Besides ionic conductivity and Li+ transport, the mechanical properties of solid electrolytes are also very important. Therefore, rheology data was obtained for different membrane compositions to elucidate the impact of the particles within the membrane (Figure 4c). A frequency sweep was carried out at a constant strain amplitude of 0.05%. In all cases, the storage moduli (G′) are higher than the respective loss moduli (G″), displaying a solid-like behavior attributed to the high melting points of the polymer components. Upon addition of the particles to the membrane, both G′ and G″ are reduced to a minimum of 200 and 10 kPa for PSAbA20, respectively. In the case of PSAb33A, both values increase again and almost reach the value measured for pristine polymer membranes.
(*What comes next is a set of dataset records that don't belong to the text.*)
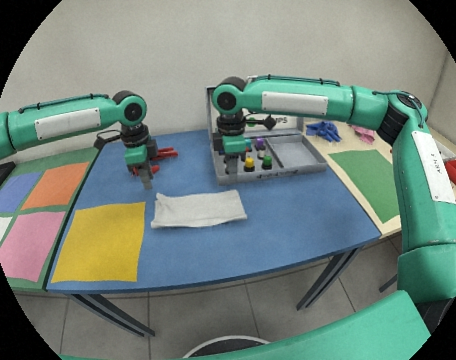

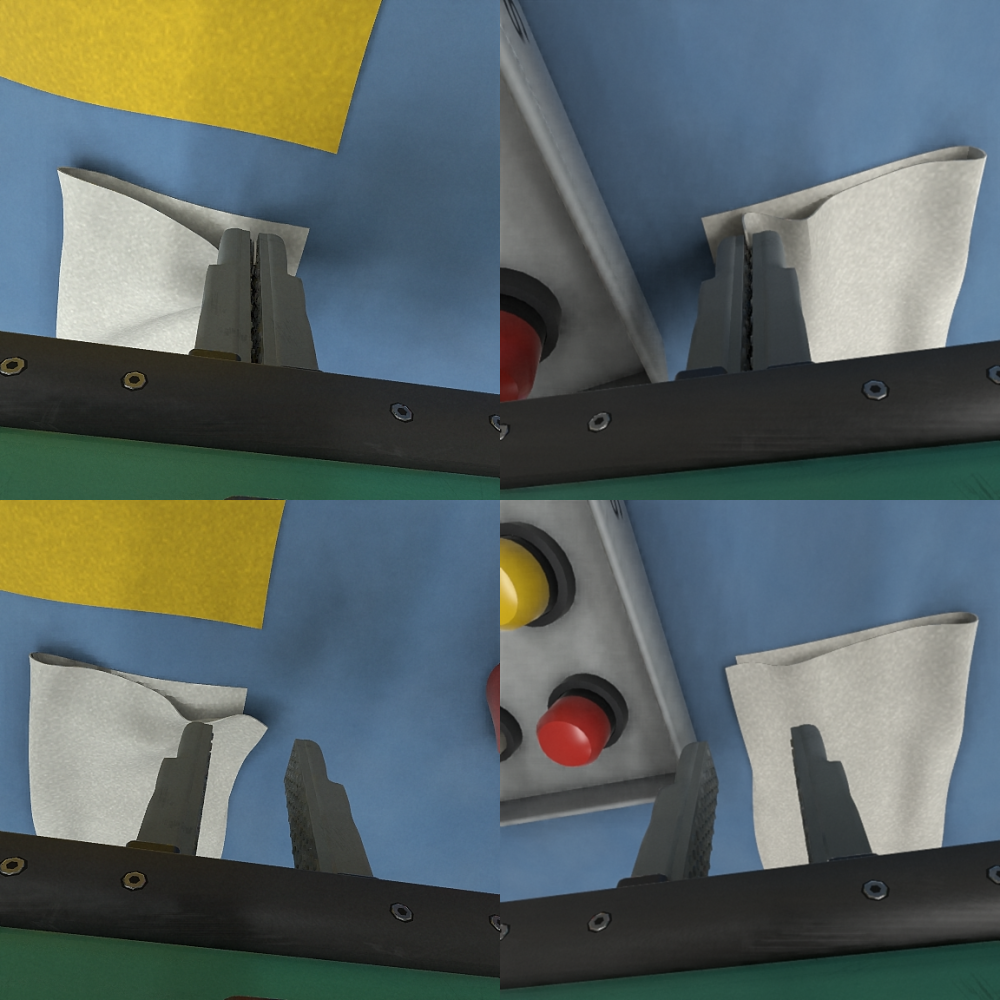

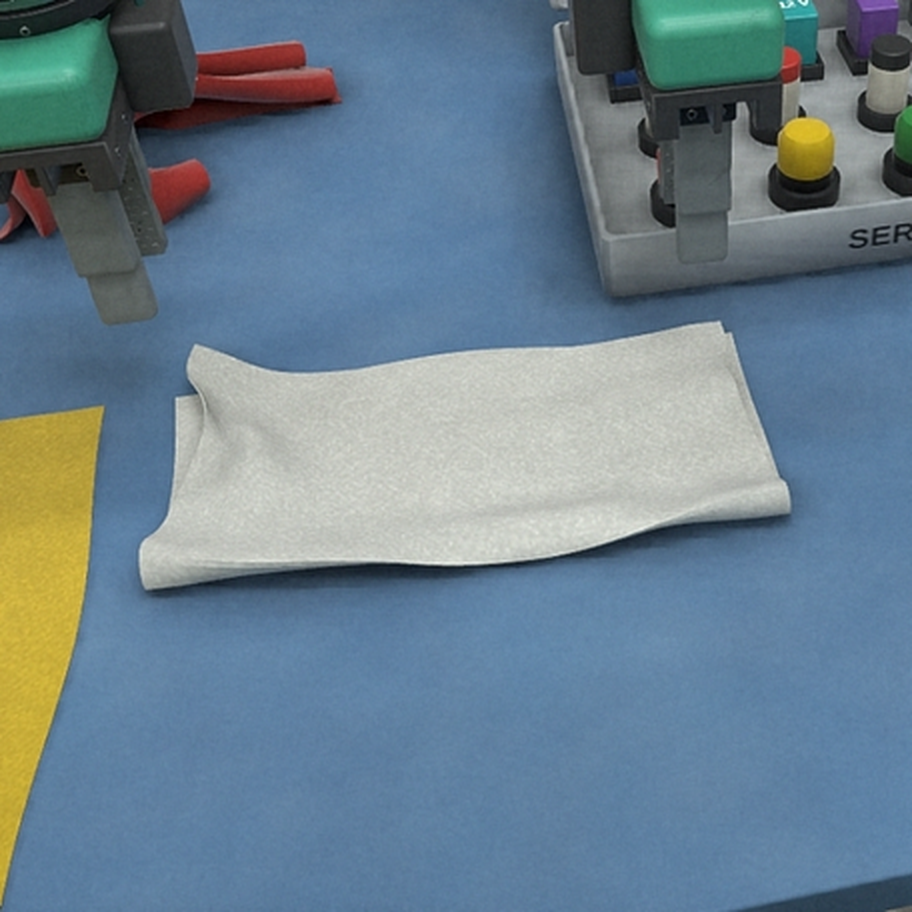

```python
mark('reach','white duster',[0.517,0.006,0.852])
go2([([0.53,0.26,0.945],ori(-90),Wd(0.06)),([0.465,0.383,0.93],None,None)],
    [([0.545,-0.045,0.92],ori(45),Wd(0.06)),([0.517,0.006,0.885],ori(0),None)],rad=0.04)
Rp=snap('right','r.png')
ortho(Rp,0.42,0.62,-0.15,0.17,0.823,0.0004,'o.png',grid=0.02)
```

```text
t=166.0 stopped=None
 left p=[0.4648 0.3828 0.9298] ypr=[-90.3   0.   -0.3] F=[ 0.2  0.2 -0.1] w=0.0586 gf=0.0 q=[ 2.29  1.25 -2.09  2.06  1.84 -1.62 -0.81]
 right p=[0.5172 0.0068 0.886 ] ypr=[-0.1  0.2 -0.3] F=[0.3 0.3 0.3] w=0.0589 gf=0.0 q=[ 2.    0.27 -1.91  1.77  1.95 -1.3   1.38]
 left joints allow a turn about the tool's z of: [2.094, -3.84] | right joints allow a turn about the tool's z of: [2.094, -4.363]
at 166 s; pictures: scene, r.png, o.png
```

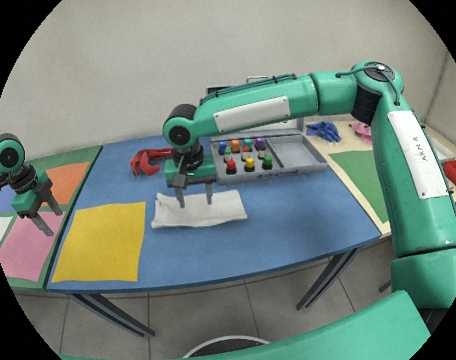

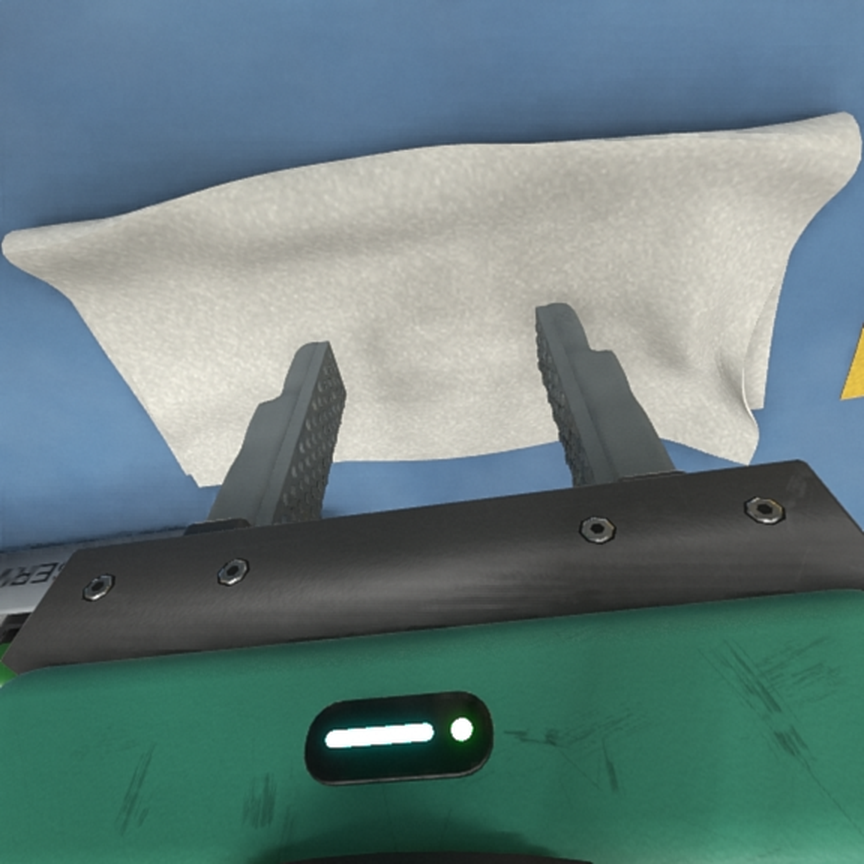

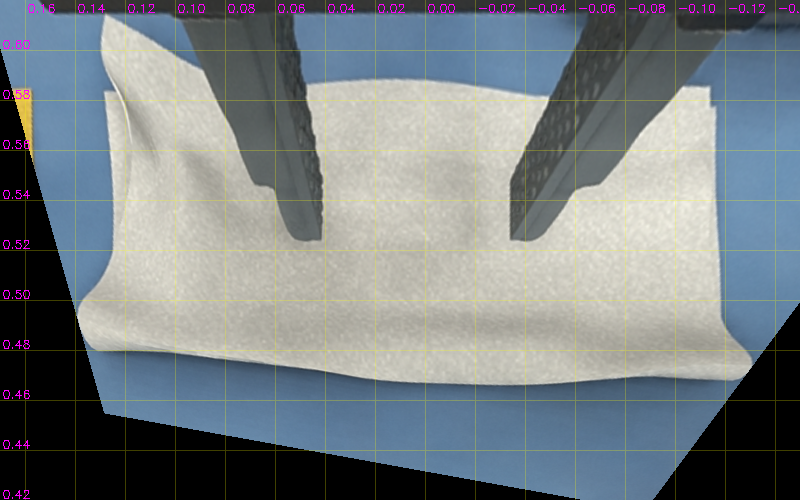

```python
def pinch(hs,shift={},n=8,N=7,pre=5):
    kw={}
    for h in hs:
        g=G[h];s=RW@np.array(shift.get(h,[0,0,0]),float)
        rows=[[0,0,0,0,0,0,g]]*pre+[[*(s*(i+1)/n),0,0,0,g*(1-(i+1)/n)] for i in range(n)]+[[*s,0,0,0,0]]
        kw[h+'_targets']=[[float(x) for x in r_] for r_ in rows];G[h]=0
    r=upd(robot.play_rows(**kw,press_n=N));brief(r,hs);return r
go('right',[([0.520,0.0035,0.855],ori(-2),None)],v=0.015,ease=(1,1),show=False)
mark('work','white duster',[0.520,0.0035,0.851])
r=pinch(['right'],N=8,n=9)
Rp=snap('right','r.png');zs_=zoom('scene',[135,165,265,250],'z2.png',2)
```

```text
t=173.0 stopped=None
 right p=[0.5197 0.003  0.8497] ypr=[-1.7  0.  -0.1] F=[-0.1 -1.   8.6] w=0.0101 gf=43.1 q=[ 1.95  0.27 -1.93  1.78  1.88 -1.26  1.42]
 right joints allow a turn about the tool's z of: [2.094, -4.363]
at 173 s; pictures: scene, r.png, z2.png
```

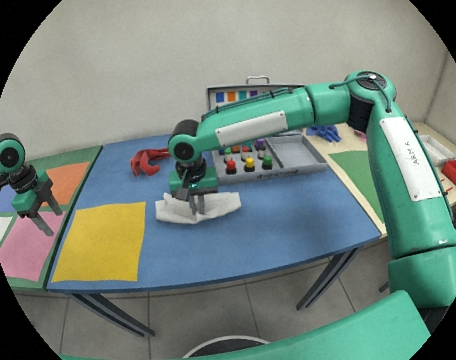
3.3. Detailed Characterization of PSAb20A Membrane Morphology

A detailed analysis of the membrane morphology and distribution of the particles was performed based on SEM measurements of the hybrid electrolyte PSAb20A, which exhibited the highest ionic conductivity. At the top side of the membrane (Figure 5a), pores of different sizes are recognizable, ranging from 2 to 8 μm, most likely due to the rigid aromatic structure of PSA, as was also observed in the literature.50,51 Moreover, no oxide particles are detected at the top surface of the membrane. In contrast, the bottom surface of the membrane (Figure 5b) appears whitish, indicating the presence of oxide particles. No micro- or nanopores are visible; instead, this part has a rather dense structure. Cross-sectional SEM images and EDX mapping (Figure 5c–e) revealed that the particles are not homogenously distributed within the membrane but rather concentrated at the bottom of the membrane. The increase of particle size after calcination due to aggregation as well as the slow-evaporating solvent NMP during membrane casting results in the formation of an oxide-rich layer with a thickness of 25–30 μm (total membrane thickness 90–110 μm) at the bottom of the Petri dish. The LATP particles are coated and connected with the polymer, but the mass fraction of polymer species (as monitored by fluorine mapping) is strongly reduced in this region compared to the residual parts of the membrane. It should be noted that the bottom layer is still covered by a thin polymer layer, as can be seen by an increased fluorine intensity at the bottom of Figure 5e. Note that the bottom layer was also studied via XPS, including etching for 240, 480, 720, and 960 s (etching depth of ∼3 nm for each sputtering step). Figure S9 shows the atomic concentration of the elements at the surface and after etching. The highest values are observed for C, O, and F, even after etching for 960 s, which are the main constituents of both polymers. The concentration of Al, Ti, and P increases only slightly after etching, and at some spots, an increase in intensity is observed, thus illustrating the presence of the polymer layer. This layer can enable sufficient contact with Li metal and protect LATP from Ti4+ reduction to Ti3+, which is otherwise often observed in the case of LATP in direct contact with Li metal.52

Figure 5.

Figure 5

Open in a new tab

SEM images of the (a) top surface and the (b) bottom surfaces of the membrane together with images of the membrane; (c) cross section of the membrane and EDX mapping of (d) phosphorus and (e) fluorine from the membrane.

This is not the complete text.